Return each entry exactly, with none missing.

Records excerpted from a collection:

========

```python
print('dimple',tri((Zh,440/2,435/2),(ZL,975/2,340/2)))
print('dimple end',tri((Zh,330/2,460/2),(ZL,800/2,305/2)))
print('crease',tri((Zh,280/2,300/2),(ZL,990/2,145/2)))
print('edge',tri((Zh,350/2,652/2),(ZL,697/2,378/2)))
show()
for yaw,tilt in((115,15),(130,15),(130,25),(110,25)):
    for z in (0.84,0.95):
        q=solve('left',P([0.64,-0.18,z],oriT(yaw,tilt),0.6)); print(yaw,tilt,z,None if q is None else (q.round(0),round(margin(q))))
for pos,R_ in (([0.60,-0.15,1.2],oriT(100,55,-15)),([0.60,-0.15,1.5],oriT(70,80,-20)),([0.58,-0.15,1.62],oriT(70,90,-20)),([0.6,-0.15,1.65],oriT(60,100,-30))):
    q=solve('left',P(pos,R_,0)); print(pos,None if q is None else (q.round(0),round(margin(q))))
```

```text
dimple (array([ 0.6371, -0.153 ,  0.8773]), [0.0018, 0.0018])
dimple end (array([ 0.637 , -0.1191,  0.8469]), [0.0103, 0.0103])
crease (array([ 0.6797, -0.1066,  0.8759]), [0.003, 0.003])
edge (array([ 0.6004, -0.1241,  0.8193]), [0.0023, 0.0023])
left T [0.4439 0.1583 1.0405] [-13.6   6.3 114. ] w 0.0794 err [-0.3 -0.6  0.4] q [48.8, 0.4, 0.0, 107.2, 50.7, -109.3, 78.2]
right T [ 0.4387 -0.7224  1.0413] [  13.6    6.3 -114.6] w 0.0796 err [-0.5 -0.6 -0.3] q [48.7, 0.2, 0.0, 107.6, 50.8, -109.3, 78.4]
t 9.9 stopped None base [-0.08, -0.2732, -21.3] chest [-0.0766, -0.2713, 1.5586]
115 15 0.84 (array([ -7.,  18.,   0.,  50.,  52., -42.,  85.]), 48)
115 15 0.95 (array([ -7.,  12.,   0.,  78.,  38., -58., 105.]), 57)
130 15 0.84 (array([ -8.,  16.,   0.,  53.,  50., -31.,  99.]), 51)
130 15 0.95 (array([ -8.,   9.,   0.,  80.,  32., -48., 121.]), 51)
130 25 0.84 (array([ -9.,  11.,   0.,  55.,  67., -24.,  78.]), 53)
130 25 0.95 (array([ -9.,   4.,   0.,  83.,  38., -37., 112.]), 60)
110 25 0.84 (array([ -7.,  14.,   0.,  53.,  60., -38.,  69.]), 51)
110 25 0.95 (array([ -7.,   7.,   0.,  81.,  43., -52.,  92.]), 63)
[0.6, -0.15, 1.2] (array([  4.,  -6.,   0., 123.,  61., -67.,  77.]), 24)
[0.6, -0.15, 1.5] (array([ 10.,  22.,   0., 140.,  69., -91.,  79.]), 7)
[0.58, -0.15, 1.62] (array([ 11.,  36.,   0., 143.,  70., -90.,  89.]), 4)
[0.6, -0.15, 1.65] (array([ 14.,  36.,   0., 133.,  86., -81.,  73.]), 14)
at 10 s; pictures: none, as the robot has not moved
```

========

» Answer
```python
print('dimple',tri((Zh,440/2,435/2),(ZL,975/2,340/2)))
print('dimple end',tri((Zh,330/2,460/2),(ZL,800/2,305/2)))
print('crease',tri((Zh,280/2,300/2),(ZL,990/2,145/2)))
print('edge',tri((Zh,350/2,652/2),(ZL,697/2,378/2)))
show()
for yaw,tilt in((115,15),(130,15),(130,25),(110,25)):
    for z in (0.84,0.95):
        q=solve('left',P([0.64,-0.18,z],oriT(yaw,tilt),0.6)); print(yaw,tilt,z,None if q is None else (q.round(0),round(margin(q))))
for pos,R_ in (([0.60,-0.15,1.2],oriT(100,55,-15)),([0.60,-0.15,1.5],oriT(70,80,-20)),([0.58,-0.15,1.62],oriT(70,90,-20)),([0.6,-0.15,1.65],oriT(60,100,-30))):
    q=solve('left',P(pos,R_,0)); print(pos,None if q is None else (q.round(0),round(margin(q))))
```

```text
dimple (array([ 0.6371, -0.153 ,  0.8773]), [0.0018, 0.0018])
dimple end (array([ 0.637 , -0.1191,  0.8469]), [0.0103, 0.0103])
crease (array([ 0.6797, -0.1066,  0.8759]), [0.003, 0.003])
edge (array([ 0.6004, -0.1241,  0.8193]), [0.0023, 0.0023])
left T [0.4439 0.1583 1.0405] [-13.6   6.3 114. ] w 0.0794 err [-0.3 -0.6  0.4] q [48.8, 0.4, 0.0, 107.2, 50.7, -109.3, 78.2]
right T [ 0.4387 -0.7224  1.0413] [  13.6    6.3 -114.6] w 0.0796 err [-0.5 -0.6 -0.3] q [48.7, 0.2, 0.0, 107.6, 50.8, -109.3, 78.4]
t 9.9 stopped None base [-0.08, -0.2732, -21.3] chest [-0.0766, -0.2713, 1.5586]
115 15 0.84 (array([ -7.,  18.,   0.,  50.,  52., -42.,  85.]), 48)
115 15 0.95 (array([ -7.,  12.,   0.,  78.,  38., -58., 105.]), 57)
130 15 0.84 (array([ -8.,  16.,   0.,  53.,  50., -31.,  99.]), 51)
130 15 0.95 (array([ -8.,   9.,   0.,  80.,  32., -48., 121.]), 51)
130 25 0.84 (array([ -9.,  11.,   0.,  55.,  67., -24.,  78.]), 53)
130 25 0.95 (array([ -9.,   4.,   0.,  83.,  38., -37., 112.]), 60)
110 25 0.84 (array([ -7.,  14.,   0.,  53.,  60., -38.,  69.]), 51)
110 25 0.95 (array([ -7.,   7.,   0.,  81.,  43., -52.,  92.]), 63)
[0.6, -0.15, 1.2] (array([  4.,  -6.,   0., 123.,  61., -67.,  77.]), 24)
[0.6, -0.15, 1.5] (array([ 10.,  22.,   0., 140.,  69., -91.,  79.]), 7)
[0.58, -0.15, 1.62] (array([ 11.,  36.,   0., 143.,  70., -90.,  89.]), 4)
[0.6, -0.15, 1.65] (array([ 14.,  36.,   0., 133.,  86., -81.,  73.]), 14)
at 10 s; pictures: none, as the robot has not moved
```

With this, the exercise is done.